Influence of soy isoflavones in breast cancer angiogenesis: a multiplex glass ELISA approach.

作者信息

Uifalean Alina, Rath Hermann, Hammer Elke, Ionescu Corina, Iuga Cristina Adela, Lalk Michael

机构信息

Department of Pharmaceutical Analysis, Faculty of Pharmacy, "Iuliu Hațieganu" University of Medicine and Pharmacy, Cluj-Napoca, Romania.

出版信息

J BUON. 2018 Dec;23(7):53-59.

Abstract

PURPOSE

The aim of this study was to evaluate the anti-angiogenic properties of soy isoflavones using two breast cancer cell lines, by measuring the concentration of 30 cytokines involved in angiogenesis using a multiplex glass slide ELISA-based array.

METHODS

Estrogen-dependent MCF-7 cells and estrogen-independent MDA-MB-231 cells were exposed to genistein (Gen), daidzein (Dai) and a soy seed extract (Ext) for 72 hrs, at selected concentration levels. The conditioned medium was analyzed using a glass slide, multiplex sandwich ELISA-based platform with fluorescent detection which allowed the identification and the quantification of 30 angiogenesis-related cytokines.

RESULTS

In MCF-7 cells, low, stimulatory concentrations of test compounds determined the increase of CXCL16 and VEGF-A level. Gen induced the greatest effect, with 1.5-fold change compared to control. When MDA-MB-231 cells were exposed to inhibitory concentrations, all test compounds determined a reduction of CXCL16 and VEGF-A level with approximately 30%.

CONCLUSIONS

Soluble CXCL16 and VEGF-A are two promoters of angiogenesis and metastasis in breast cancer.
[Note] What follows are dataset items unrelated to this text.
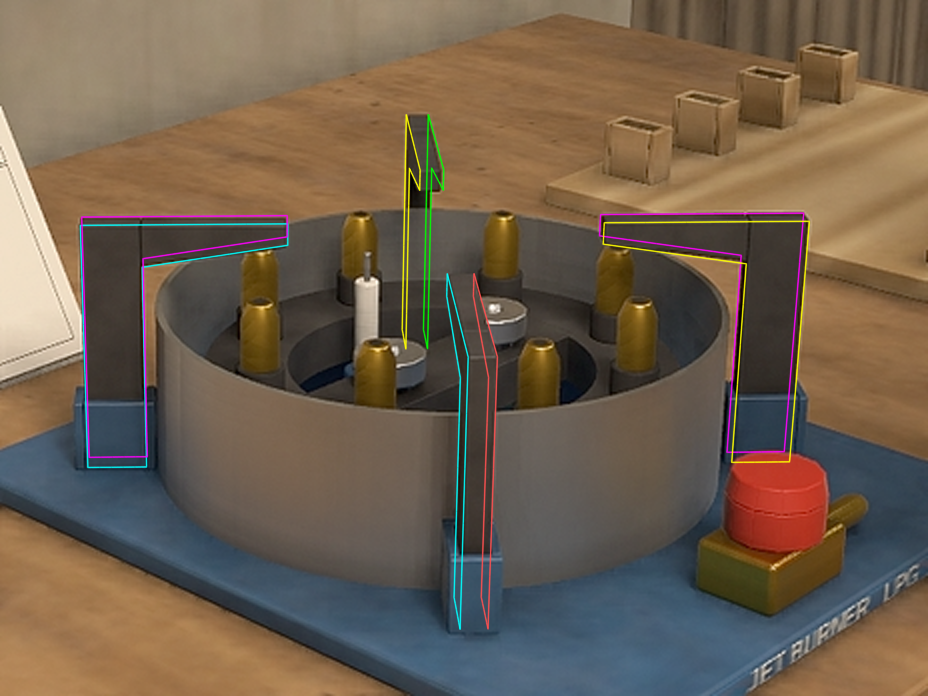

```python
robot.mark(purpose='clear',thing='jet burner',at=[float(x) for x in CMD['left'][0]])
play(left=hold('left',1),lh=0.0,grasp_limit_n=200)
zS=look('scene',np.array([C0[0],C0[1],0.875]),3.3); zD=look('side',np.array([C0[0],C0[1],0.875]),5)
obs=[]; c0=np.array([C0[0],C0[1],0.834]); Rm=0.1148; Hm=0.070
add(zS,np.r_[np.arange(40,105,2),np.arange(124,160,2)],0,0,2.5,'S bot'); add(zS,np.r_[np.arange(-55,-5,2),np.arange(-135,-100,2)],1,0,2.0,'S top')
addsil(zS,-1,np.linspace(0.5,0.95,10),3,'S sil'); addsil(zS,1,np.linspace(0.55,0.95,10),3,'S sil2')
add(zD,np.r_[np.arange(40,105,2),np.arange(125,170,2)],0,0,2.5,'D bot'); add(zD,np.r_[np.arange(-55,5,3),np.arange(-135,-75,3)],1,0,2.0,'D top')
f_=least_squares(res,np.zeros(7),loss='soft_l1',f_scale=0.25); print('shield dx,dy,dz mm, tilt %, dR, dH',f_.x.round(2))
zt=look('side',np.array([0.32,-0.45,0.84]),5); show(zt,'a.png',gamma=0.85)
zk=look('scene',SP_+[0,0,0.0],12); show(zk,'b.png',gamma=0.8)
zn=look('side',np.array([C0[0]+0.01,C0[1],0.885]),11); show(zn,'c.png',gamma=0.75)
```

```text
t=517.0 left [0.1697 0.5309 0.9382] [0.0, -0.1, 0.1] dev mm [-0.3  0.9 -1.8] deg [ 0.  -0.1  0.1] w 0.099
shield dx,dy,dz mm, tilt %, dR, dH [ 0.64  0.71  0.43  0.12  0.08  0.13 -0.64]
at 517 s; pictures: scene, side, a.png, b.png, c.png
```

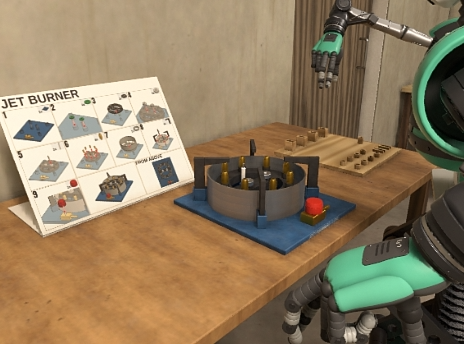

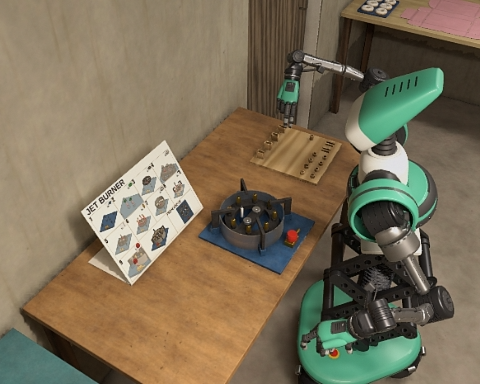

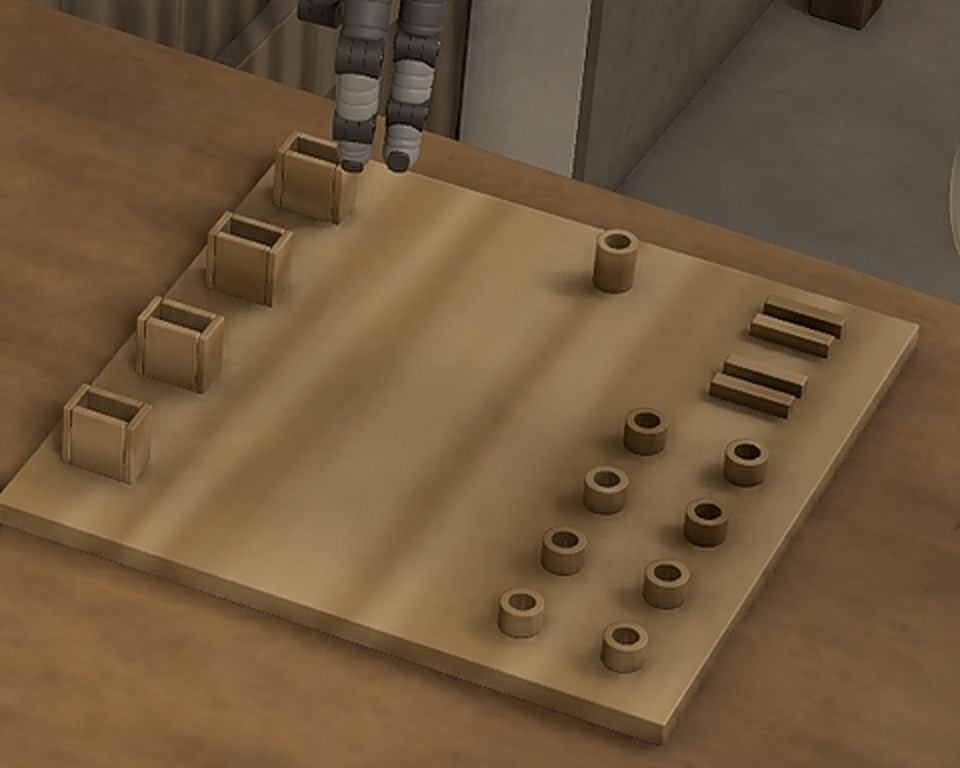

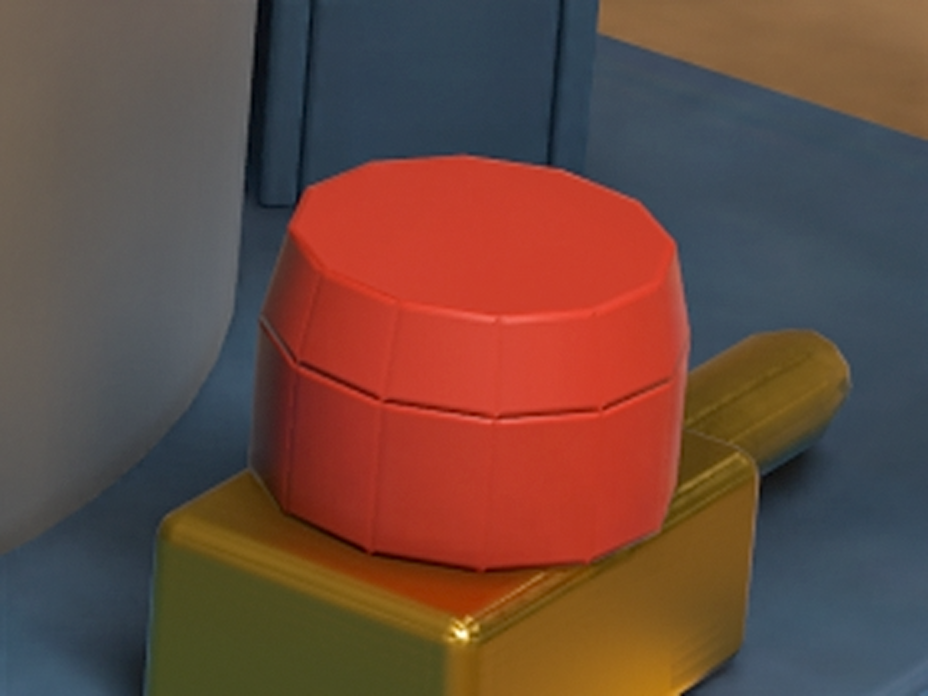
The stimulation of these two angiogenesis-related cytokines could represent one of the mechanisms explaining the proliferative effects of low isoflavone doses in estrogen-dependent cells. In estrogen-independent cells, soy isoflavones inhibited their secretion, demonstrating promising anti-angiogenic properties.

摘要

目的

本研究旨在通过使用基于多重玻片酶联免疫吸附测定(ELISA)阵列测量参与血管生成的30种细胞因子的浓度,来评估大豆异黄酮对两种乳腺癌细胞系的抗血管生成特性。

方法

将雌激素依赖性MCF-7细胞和雌激素非依赖性MDA-MB-231细胞在选定的浓度水平下暴露于染料木黄酮(Gen)、大豆苷元(Dai)和大豆种子提取物(Ext)72小时。使用基于多重夹心ELISA的荧光检测玻片平台分析条件培养基,该平台可识别和定量30种与血管生成相关的细胞因子。

结果

在MCF-7细胞中,低浓度的刺激性测试化合物可导致CXCL16和VEGF-A水平升高。染料木黄酮诱导的效果最显著,与对照组相比变化了1.5倍。当MDA-MB-231细胞暴露于抑制浓度时,所有测试化合物均使CXCL16和VEGF-A水平降低约30%。

结论

可溶性CXCL16和VEGF-A是乳腺癌血管生成和转移的两个促进因子。这两种与血管生成相关的细胞因子的刺激可能是解释低剂量异黄酮对雌激素依赖性细胞增殖作用的机制之一。在雌激素非依赖性细胞中,大豆异黄酮抑制了它们的分泌,显示出有前景的抗血管生成特性。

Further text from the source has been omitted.